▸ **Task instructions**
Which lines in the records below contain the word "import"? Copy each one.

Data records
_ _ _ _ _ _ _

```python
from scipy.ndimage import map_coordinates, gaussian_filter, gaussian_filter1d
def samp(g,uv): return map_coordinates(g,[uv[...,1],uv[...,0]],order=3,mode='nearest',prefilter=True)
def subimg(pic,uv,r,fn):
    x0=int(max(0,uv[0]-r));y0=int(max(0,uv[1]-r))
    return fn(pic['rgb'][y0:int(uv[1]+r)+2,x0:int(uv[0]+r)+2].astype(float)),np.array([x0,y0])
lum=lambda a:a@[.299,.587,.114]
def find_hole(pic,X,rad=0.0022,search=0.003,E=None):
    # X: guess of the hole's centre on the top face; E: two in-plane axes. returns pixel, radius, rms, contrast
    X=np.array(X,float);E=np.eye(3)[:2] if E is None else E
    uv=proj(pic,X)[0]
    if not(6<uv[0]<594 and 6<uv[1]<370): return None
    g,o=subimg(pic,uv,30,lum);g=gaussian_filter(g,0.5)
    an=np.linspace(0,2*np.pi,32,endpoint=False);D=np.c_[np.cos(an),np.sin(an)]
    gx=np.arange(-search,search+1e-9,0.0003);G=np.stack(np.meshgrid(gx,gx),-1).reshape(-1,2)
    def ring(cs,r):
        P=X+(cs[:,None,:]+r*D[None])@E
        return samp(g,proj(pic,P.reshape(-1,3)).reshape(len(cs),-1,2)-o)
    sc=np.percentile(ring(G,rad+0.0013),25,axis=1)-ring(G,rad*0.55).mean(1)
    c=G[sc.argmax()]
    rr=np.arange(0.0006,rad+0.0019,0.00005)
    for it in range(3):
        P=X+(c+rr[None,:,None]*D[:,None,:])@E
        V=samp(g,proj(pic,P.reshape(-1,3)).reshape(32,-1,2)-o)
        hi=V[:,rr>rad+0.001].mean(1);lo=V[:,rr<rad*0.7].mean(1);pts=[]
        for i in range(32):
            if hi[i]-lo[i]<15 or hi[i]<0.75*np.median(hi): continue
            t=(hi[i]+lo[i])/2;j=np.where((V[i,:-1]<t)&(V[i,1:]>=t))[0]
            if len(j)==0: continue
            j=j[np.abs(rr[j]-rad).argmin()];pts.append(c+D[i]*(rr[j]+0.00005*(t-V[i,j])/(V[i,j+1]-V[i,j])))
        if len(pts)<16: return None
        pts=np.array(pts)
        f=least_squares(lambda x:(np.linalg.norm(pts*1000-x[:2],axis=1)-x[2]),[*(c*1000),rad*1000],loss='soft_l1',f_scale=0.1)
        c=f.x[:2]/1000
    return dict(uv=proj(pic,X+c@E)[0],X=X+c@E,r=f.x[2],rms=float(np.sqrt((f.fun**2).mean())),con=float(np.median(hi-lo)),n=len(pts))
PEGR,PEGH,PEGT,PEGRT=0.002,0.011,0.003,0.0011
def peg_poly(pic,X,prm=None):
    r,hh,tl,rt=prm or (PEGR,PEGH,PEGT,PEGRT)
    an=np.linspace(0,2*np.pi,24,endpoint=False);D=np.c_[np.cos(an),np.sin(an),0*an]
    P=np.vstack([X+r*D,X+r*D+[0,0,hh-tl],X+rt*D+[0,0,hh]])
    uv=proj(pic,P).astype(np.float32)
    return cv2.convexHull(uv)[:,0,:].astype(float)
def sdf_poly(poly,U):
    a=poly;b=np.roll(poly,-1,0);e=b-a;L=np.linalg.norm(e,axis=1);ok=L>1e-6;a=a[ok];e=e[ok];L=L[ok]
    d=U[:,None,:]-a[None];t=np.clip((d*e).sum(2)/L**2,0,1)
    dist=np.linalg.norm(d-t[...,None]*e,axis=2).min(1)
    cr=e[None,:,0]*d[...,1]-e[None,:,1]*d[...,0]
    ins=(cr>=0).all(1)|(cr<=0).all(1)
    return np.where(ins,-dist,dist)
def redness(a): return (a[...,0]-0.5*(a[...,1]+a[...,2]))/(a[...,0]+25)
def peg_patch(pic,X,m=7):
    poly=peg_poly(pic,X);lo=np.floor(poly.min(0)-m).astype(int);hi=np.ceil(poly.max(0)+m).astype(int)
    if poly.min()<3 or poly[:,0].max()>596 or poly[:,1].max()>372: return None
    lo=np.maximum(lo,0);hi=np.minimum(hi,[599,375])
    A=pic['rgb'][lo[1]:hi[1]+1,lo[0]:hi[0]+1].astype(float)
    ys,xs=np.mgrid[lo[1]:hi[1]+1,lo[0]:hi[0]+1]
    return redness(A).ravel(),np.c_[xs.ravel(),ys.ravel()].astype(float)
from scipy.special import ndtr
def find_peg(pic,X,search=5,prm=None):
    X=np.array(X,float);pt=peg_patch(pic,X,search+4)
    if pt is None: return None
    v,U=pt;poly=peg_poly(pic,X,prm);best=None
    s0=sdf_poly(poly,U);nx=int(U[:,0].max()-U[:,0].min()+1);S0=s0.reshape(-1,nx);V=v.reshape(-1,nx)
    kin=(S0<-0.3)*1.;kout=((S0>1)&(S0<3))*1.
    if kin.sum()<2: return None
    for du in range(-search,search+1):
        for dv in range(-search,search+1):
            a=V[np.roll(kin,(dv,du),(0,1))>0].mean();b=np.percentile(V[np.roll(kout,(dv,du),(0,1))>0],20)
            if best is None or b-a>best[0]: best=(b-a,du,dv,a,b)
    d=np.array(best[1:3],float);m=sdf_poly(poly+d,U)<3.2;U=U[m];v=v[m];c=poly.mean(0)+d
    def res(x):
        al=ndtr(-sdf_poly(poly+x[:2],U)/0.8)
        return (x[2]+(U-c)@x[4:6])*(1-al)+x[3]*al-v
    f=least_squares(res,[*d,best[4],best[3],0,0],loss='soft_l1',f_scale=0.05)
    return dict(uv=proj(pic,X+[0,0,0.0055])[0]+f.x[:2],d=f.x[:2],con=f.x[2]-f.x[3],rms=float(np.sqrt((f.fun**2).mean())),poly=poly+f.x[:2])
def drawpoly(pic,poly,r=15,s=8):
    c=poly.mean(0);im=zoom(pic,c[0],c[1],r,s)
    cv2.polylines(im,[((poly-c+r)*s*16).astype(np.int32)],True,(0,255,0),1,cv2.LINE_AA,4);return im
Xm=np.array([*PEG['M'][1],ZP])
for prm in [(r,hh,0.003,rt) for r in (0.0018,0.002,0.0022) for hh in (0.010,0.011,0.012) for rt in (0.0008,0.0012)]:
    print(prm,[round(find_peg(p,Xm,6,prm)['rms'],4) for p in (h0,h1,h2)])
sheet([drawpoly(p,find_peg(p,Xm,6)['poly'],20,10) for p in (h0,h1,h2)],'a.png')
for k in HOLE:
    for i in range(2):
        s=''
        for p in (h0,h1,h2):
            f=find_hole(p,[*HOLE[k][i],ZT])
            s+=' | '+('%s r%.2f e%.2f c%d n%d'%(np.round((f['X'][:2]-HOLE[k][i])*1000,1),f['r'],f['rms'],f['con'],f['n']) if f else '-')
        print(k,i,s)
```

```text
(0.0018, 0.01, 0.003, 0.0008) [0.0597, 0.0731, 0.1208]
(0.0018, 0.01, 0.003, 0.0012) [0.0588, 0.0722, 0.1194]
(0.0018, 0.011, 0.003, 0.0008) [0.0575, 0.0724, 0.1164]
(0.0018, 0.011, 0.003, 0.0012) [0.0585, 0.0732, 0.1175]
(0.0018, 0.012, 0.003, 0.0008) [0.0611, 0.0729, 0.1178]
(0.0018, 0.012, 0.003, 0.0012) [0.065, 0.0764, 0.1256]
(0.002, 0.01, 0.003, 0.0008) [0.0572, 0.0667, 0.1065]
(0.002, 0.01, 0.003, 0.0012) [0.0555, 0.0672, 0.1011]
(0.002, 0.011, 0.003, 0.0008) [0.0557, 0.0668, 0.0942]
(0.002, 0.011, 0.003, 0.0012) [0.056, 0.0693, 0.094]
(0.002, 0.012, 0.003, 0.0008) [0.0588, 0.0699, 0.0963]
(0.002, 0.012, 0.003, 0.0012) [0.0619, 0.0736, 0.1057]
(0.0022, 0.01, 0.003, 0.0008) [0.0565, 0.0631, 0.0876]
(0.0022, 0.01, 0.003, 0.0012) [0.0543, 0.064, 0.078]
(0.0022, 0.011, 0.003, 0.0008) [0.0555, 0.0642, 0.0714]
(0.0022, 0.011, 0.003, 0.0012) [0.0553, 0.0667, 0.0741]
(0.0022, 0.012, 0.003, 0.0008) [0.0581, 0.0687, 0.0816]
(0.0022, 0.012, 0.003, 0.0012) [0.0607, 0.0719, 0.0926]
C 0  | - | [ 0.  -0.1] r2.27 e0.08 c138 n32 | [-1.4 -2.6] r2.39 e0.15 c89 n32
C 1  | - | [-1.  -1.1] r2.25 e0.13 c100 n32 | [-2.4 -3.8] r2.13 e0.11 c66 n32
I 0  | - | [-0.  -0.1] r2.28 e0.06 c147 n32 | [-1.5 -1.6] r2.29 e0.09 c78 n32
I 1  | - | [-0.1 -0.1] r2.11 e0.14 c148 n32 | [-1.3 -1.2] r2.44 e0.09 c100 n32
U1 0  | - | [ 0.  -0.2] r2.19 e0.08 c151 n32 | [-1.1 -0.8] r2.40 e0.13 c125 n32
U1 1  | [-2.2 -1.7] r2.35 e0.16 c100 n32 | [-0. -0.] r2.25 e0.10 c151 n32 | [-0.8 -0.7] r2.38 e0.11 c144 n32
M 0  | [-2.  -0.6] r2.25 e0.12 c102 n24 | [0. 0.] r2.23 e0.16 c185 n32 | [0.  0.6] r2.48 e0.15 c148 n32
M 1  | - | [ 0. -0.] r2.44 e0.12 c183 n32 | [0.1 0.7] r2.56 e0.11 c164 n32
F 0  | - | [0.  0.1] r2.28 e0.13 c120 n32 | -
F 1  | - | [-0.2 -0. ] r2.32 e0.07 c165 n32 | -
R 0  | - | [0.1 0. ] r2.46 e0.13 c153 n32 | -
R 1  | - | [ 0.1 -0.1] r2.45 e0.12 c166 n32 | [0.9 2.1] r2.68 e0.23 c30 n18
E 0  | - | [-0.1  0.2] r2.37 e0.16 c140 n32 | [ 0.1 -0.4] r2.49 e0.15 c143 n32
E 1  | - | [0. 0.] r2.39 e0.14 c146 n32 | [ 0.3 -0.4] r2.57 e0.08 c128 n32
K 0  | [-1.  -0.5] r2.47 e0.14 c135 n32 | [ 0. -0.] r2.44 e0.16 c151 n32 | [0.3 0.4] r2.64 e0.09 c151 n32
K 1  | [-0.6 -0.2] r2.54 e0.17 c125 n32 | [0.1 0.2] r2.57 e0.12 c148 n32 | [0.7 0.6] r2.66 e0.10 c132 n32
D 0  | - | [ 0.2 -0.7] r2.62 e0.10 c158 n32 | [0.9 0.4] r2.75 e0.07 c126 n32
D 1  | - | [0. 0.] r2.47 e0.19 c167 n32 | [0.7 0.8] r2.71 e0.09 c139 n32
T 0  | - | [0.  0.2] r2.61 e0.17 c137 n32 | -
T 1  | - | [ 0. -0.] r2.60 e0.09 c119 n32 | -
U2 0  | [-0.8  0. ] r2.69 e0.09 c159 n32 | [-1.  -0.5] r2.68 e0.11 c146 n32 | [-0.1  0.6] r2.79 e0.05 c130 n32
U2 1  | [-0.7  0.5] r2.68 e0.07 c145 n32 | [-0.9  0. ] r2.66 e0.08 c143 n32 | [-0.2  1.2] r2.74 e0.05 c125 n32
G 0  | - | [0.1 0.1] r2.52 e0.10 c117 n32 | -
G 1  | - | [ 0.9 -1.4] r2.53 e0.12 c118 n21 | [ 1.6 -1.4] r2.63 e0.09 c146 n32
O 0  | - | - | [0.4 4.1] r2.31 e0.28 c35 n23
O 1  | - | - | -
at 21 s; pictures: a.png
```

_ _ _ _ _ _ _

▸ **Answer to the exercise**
from scipy.ndimage import map_coordinates, gaussian_filter, gaussian_filter1d
from scipy.special import ndtr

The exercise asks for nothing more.